I hope the house is more resilient than me. I hope the men who built it were diligent. Everyone has off days. What if they weren’t feeling great the day they set the foundations for 61 Nicholson Road? It was built in the 30s, during the Great Depression, Europe plunging towards apocalypse. What if they were worried about Hitler marching into the Rhineland? A direct contravention of the Versailles Treaty. Something like that would distract me from my homework, definitely.

A sliver of light from the street exposes a crack in the ceiling. I haven’t been diligent in measuring it so don’t know if it is getting larger.
It must be.
Cracks don’t get smaller.

I check my bedside clock.
I flick the lamp on, stare at the ceiling some more.

My bedroom ceiling has 142 stars stencilled on it.

In. Ertia.
Inert. Ia
Iner. Tia

Inert gases don’t react with other substances.


Stasis Ensues.
Stazis Ensue.
Stazis Pursue. Haha.

In East Germany in 1975 there lived a woman who’s father was born in 1799. This is my favourite fact. Don’t @ me saying it’s impossible. Someone told me it, but I forgot her name and now I can’t find out who she was. It is a fact though because I choose it to be a fact. Lying here, on my back, I choose it to be a fact. It’s the only thing I know with any certainty. That woman, who was still alive when Dad was a little boy, could have asked her Dad about the Industrial Revolution or the German equivalent of the Corn Laws or Napoleon. He was in his sixties when she was born and she lived to be about 110.
The maths adds up.

My bedroom ceiling has 142 stars and 17 moons.

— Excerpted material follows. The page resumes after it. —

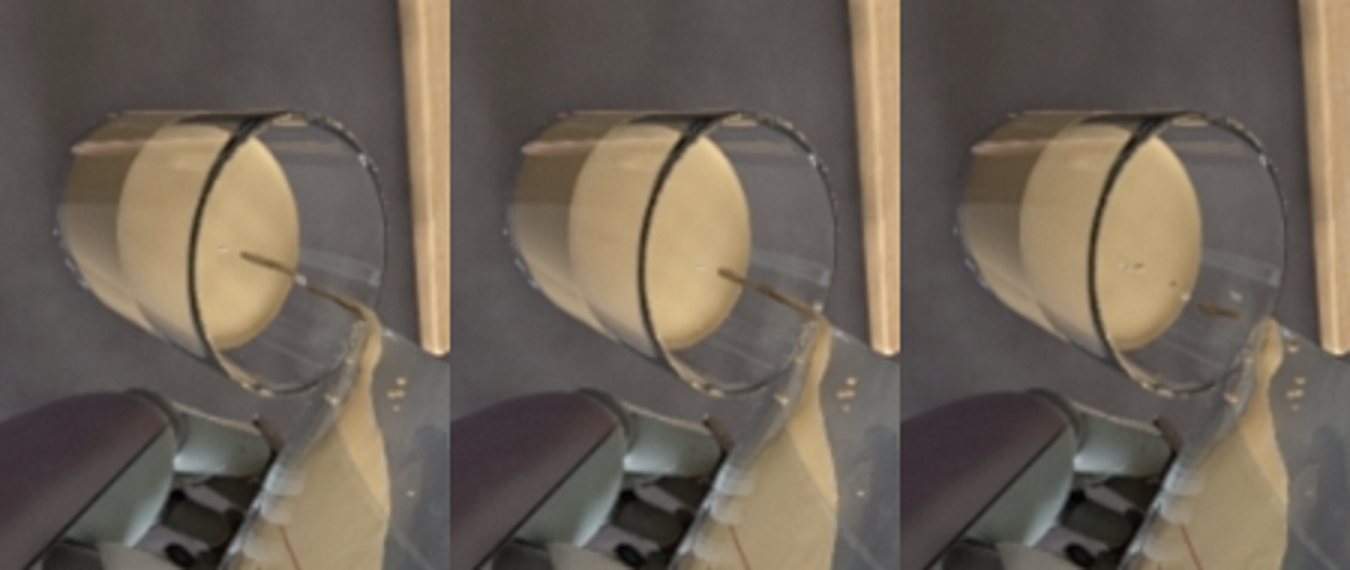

What am I supposed to do now? Without him. Count stars and moons?

Nothing else for it but to sit up and load up Spelunky.

Spelunky is a roguelike game, which means there is no save function, so when you die you lose everything and have to start right back at the beginning of a randomly-generated world. This feels like the only truth to me. 

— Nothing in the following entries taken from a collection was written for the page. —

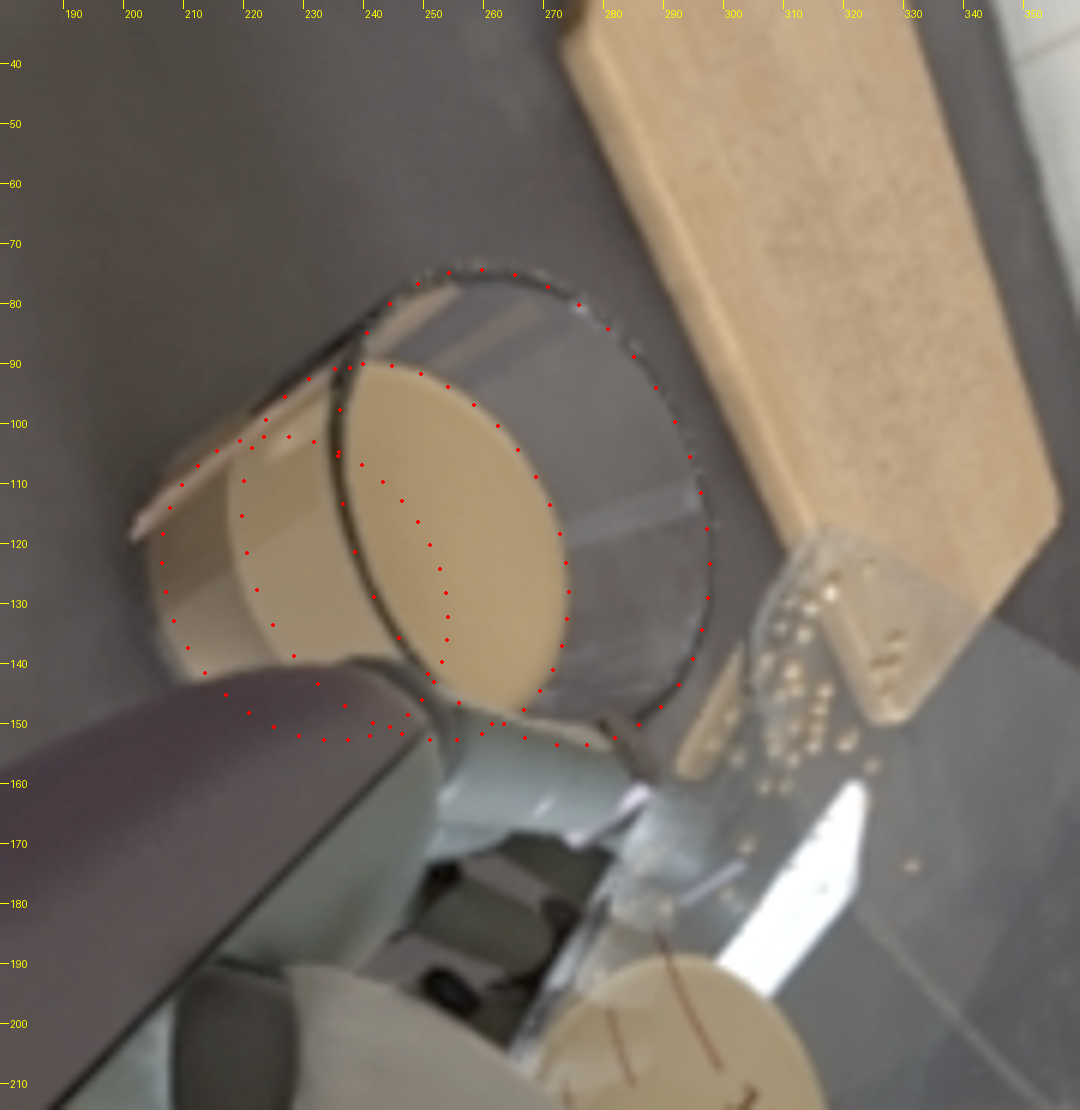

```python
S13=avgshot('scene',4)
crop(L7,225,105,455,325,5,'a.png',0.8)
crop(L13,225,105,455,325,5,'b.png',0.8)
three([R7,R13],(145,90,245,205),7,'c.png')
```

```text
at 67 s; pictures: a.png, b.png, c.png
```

I play to lose myself in its repetition. After a while I die deliberately. Then I restart and die again. And again. And again. I get snakebitten, stung, stomped and beaten. I restart and die as fast as I can, each life more meaningless than the last, chasing the feeling, hoping for one skip of the heart, one missed beat, something, anything. If I die often enough and quick enough, maybe I’ll feel something.

There is a knock on the door and whoever it is doesn’t wait for an answer before coming in. Die, restart, die, restart, die, restart.
Something something bins.
Die, restart, die, restart, die, restart, die, restart.
Can you something something please?
Die, restart, die, Restart, die, restart. But it’s not enough. Each death has a death screen, each death is summarised in a post-mortem score of failure, and the spell is broken.
Jefferson please!
It’s Mum. One more go.
Please, come and do the bins!
Restart, die.
Why can’t Logan do it?
And there,
just like that,
the words are out and free to do their evil.

I gasp and feel sick and say sorry sorry sorry and as she gathers me in I feel the weight of all the hurt I’m yet to feel. Every paralysing moment of fear I am still to experience, every stomach turn, coalesces into a single awful leaden lump. Every yawning moment of loneliness, every future twang of physical pain, every trauma, twists and grips my spine so that I struggle to catch my breath and then Mum squeezes me even tighter and it almost comes out, the reaction everyone has been waiting for. But it doesn’t, because this isn’t grief. It’s guilt.
Lamp off.
In the dark I can’t imagine colours and it is a relief.